Researchers Find Common Ground for Water and Land Process Modeling
Water models talk topography, land surface models talk grids. Choosing a common language was important, according to researchers at Pacific Northwest National Laboratory, because land surface models must also represent hydrology in Earth system modeling. To simulate water runoff and river flow, the team showed that dividing the area into units based on subbasins defined by topography—the computational unit used by water models—makes land surface models more robust across different spatial resolutions versus the uniform grid-based units.
“By comparing the two methods in a widely used land model coupled with a river transport model, the subbasin approach more realistically simulated the water systems through the land,” said principal investigator and PNNL atmospheric scientist Dr. Ruby Leung. “This research reveals how important it is to restructure land models to represent spatial heterogeneity for more robust runoff and streamflow simulations in Earth system models.”
Topography has a dominant control on processes that determine freshwater supply. Traditionally, hydrologic models are designed to represent the variety of hydrologic processes within computational units defined by topographic boundary of watersheds or subbasins. However, land surface models generally define their computational units using simple rectangular grids to facilitate exchanges with atmospheric models that share the same grids.
To understand the scalability of both, the PNNL researchers implemented the subbasin approach in the Community Land Model (CLM) coupled with the Model for Scale Adaptive River Transport (MOSART) for comparison with the model’s current grid-based approach.
They performed simulations in the large river basins with diverse climate and hydrology using model resolutions ranging from 1/8 to 1 degree. For each approach, they evaluated the differences between the coarser resolution hydrologic simulations and the simulations at the highest resolution of 1/8 degree. They found the coarser resolution simulations using the subbasin approach approached the high-resolution simulations faster and more consistently as resolution increases than simulations using the grid-based approach.
Their in-depth analysis showed that the scalability advantages of the subbasin approach are related to a combination of improved atmospheric forcing and consistency of runoff generation and the routing processes across spatial resolutions.
Water, land, air. Scientists develop numerical models to simulate how these systems operate and use them to predict how the systems respond to natural and human-caused changes. Testing “what ifs” is complicated by modeling results that change with the size of the computational grids, which is limited by the available computational horsepower. Researchers are striving for the most system complexity possible. Faithfully simulating water system processes requires allegiance to topography, those divisions of landscape such as mountains, valleys, and land cover. These are the natural boundaries that influence the water system’s response to climate change.
By adopting computational units based on the natural boundaries scientists tag as subbasins the researchers solved an important challenge and enabled hydrologic processes to be more robustly simulated across a range of model resolutions. Their findings also facilitate understanding of the many processes that control freshwater supply. This research shows the way to more robust water system simulations at regional and global resolutions.

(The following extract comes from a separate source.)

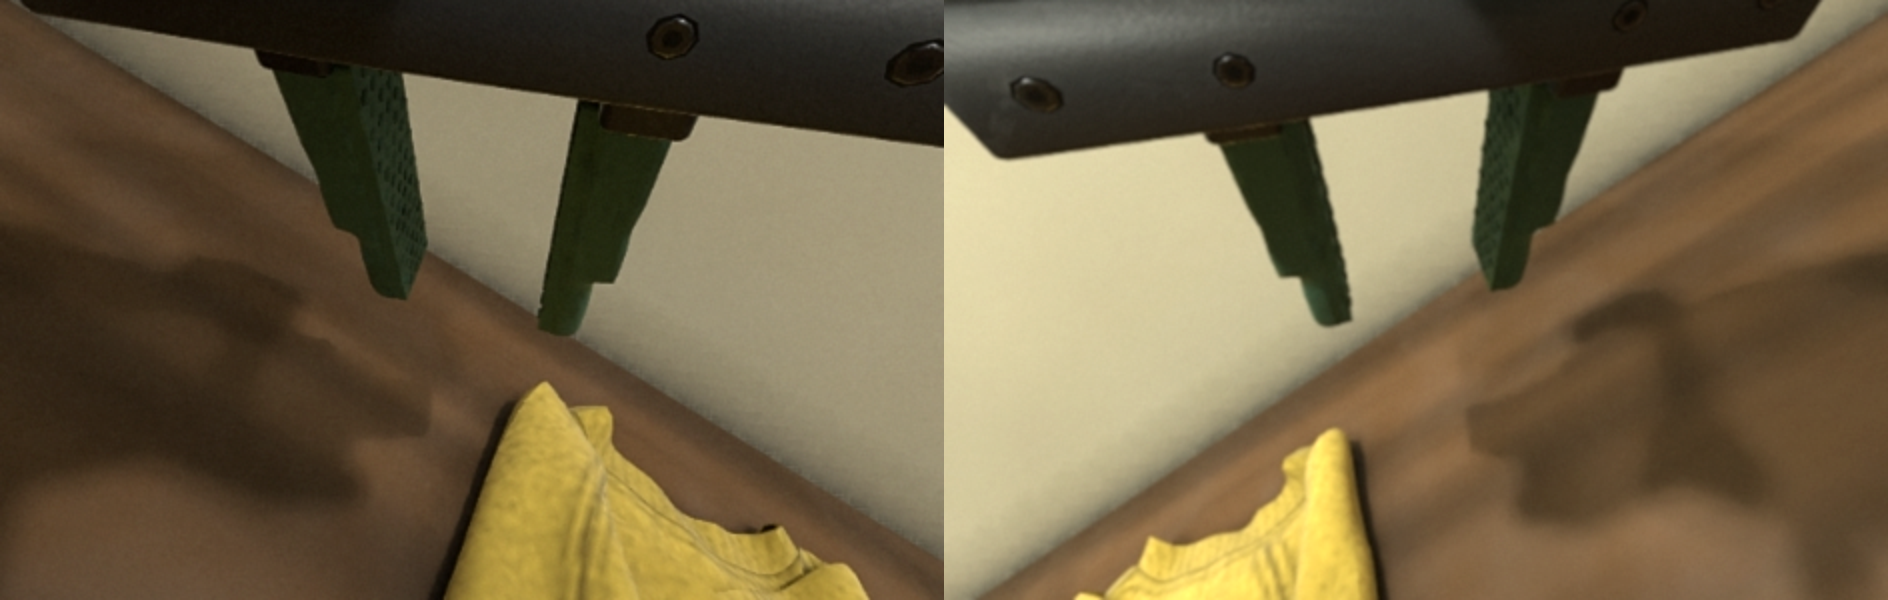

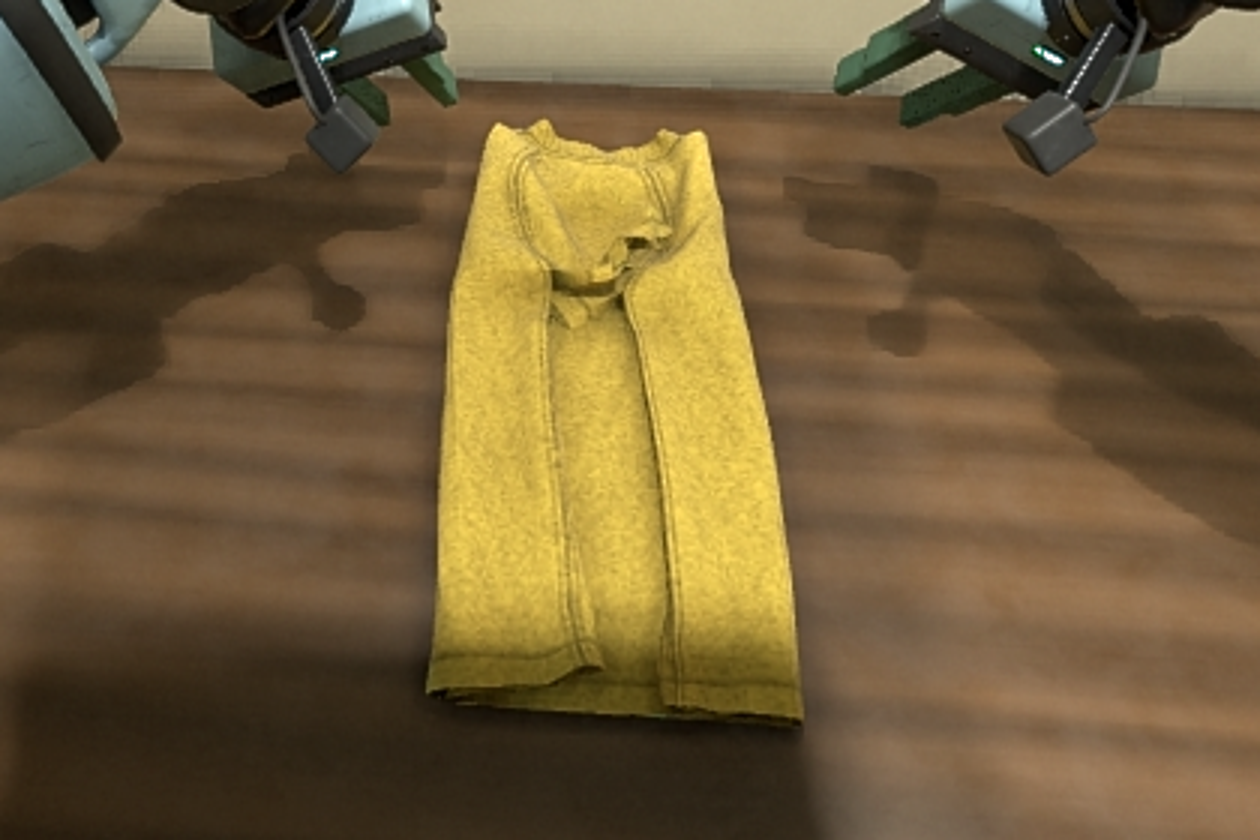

Representing spatial heterogeneity and lateral land surface processes is important for simulating surface energy and water exchanges in Earth system models. Researchers, led by Department of Energy Scientists at Pacific Northwest National Laboratory, developed a subbasin-based framework in which subbasins are represented on a pseudo-grid matrix in the Community Land Model (CLM), which is the land component of the Community Earth System Model (CESM). Lateral routing of water within and between subbasins was simulated with the subbasin version of a recently developed physically based routing model, the Model for Scale Adaptive River Transport (MOSART). They tested the framework in the topographically and climatically contrasting regions of the U.S. Pacific Northwest and Midwest and compared it to the traditional use of regular grids. The relative merits of the two modeling frameworks were evaluated based on their scalability (i.e., ability to perform consistently across spatial resolutions) in simulating streamflow. Comparison of the two frameworks at the finest spatial resolution showed that small difference between the averaged forcing could lead to larger difference in the simulated runoff and streamflow because of nonlinear processes. They conducted more systematic comparisons using statistical metrics calculated between each coarse resolution and the corresponding 0.125° resolution simulations which showed superior scalability in simulating both peak and mean streamflow for the subbasin-based over the grid-based modeling framework. The analysis showed that the subbasin approach scalability advantages are driven by a combination of improved consistency in runoff generation and the routing processes across spatial resolutions.
The U.S. Department of Energy Biological and Environmental Research supported this research as part of the Earth System Modeling Program, Regional and Global Climate Modeling Program, and Integrated Assessment Research Program. Development of input data and the CLM and MOSART simulations received support from the PNNL’s Platform for Regional Integrated Modeling and Analysis (PRIMA) initiative, a Laboratory Directed Research and Development program.